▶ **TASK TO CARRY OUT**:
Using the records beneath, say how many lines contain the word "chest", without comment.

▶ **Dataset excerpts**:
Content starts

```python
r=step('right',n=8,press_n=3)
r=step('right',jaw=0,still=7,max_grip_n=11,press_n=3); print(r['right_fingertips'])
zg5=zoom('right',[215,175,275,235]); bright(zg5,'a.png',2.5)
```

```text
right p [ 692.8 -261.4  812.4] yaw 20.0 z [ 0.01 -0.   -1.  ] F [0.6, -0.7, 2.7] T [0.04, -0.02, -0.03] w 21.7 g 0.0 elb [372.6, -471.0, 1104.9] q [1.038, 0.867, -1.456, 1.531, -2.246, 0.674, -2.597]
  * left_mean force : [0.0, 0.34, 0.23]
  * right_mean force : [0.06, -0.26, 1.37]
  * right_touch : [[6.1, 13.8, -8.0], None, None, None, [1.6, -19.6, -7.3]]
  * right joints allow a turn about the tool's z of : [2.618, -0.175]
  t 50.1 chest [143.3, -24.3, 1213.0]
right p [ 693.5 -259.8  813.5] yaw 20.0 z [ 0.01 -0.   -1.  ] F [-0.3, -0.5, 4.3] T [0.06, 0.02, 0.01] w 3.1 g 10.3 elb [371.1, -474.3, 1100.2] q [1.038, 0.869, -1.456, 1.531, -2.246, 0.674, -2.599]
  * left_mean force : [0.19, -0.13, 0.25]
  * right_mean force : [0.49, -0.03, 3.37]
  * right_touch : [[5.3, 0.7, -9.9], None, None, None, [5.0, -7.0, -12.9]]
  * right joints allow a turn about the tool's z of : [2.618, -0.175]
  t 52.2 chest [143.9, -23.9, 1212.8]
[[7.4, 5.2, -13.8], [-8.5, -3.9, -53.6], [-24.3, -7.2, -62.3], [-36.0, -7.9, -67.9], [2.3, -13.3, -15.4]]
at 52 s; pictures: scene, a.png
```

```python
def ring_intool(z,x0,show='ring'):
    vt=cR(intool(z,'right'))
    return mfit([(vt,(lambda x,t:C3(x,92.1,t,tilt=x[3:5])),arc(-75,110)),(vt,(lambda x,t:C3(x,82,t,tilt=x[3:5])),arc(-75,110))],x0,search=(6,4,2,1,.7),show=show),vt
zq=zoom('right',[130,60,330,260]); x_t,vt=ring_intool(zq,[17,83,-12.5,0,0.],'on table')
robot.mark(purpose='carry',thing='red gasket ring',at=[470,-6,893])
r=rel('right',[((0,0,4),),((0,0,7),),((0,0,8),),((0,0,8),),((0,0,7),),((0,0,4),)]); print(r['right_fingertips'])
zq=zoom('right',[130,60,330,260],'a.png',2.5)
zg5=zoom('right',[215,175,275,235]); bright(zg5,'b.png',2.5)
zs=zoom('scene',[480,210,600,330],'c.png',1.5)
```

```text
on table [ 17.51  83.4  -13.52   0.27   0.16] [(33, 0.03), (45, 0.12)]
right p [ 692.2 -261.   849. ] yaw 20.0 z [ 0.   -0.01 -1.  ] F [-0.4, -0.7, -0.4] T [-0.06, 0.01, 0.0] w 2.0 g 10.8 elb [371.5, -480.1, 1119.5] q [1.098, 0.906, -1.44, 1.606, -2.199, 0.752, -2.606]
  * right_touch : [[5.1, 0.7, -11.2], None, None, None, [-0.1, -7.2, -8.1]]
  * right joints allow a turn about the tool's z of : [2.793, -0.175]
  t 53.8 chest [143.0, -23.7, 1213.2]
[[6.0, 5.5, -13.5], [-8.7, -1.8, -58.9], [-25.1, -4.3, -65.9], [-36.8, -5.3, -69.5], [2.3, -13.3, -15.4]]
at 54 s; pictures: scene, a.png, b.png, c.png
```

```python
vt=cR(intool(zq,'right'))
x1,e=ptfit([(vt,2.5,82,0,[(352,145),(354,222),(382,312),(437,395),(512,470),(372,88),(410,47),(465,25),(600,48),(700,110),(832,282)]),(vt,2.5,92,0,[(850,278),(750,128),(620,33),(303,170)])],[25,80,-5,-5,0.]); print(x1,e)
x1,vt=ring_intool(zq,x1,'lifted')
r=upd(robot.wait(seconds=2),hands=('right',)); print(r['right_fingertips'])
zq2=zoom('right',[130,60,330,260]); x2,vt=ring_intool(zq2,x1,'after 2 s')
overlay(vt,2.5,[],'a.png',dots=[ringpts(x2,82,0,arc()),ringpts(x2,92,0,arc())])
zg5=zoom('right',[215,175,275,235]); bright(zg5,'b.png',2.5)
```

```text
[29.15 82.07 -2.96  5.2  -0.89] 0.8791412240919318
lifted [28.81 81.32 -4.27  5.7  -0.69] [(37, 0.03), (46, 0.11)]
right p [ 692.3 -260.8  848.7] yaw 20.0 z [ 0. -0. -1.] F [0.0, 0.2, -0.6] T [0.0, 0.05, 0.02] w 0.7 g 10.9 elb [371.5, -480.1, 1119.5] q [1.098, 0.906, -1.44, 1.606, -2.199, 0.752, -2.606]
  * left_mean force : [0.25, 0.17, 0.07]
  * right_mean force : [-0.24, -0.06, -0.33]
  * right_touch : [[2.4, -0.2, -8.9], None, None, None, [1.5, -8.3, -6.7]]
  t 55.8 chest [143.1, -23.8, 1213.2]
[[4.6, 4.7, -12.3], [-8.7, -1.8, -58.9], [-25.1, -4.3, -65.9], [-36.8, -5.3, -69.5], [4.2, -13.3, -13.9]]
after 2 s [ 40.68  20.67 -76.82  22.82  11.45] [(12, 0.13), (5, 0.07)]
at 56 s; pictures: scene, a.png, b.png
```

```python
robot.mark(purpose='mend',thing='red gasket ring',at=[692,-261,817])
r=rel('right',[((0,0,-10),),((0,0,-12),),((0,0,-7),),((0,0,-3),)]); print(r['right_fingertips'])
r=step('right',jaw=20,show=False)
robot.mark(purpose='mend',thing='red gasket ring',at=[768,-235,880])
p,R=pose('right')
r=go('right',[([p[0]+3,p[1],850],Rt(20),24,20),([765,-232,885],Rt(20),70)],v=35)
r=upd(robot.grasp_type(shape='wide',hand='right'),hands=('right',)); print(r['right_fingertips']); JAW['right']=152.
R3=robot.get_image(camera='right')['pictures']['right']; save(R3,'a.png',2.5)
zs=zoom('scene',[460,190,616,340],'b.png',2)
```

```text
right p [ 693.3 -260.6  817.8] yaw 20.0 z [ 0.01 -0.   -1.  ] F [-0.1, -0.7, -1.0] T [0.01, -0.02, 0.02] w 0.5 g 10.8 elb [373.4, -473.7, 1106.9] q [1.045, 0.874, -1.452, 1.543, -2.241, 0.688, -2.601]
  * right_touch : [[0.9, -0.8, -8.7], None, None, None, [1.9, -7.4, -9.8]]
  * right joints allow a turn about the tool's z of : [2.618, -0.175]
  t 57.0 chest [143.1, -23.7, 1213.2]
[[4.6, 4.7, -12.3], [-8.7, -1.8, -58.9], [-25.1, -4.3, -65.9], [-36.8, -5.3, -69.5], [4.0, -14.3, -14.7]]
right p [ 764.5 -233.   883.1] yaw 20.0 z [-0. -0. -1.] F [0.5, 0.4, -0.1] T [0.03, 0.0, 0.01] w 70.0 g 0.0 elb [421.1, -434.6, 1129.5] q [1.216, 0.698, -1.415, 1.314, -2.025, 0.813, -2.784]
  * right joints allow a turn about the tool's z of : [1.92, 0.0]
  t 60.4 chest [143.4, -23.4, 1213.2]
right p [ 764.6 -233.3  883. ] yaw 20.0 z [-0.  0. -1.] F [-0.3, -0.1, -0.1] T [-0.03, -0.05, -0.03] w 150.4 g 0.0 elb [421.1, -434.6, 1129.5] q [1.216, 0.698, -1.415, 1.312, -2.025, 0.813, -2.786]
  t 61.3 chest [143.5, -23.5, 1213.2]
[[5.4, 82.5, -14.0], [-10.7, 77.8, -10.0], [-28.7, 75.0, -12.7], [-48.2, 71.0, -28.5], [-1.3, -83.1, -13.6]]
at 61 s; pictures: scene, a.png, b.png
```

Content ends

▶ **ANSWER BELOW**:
7